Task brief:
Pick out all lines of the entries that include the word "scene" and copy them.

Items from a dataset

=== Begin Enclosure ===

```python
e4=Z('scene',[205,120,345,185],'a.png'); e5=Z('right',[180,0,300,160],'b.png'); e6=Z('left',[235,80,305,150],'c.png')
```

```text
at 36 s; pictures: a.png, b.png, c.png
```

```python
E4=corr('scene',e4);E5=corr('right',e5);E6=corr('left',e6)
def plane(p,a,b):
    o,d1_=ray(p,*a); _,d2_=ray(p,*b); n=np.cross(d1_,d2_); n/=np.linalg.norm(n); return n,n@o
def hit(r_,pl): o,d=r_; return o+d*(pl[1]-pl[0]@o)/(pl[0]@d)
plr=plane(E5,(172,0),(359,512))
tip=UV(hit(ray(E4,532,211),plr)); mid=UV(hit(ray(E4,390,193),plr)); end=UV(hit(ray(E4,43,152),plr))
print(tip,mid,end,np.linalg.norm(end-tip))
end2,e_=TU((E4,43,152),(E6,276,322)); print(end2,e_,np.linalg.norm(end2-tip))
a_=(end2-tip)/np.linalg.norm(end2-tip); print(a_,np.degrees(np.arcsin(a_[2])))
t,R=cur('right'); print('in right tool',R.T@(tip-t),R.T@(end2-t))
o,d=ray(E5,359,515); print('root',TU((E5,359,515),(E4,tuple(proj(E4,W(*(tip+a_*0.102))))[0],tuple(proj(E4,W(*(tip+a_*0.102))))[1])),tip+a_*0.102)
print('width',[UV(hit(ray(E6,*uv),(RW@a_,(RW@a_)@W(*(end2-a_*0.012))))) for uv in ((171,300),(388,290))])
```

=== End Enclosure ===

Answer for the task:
e4=Z('scene',[205,120,345,185],'a.png'); e5=Z('right',[180,0,300,160],'b.png'); e6=Z('left',[235,80,305,150],'c.png')
E4=corr('scene',e4);E5=corr('right',e5);E6=corr('left',e6)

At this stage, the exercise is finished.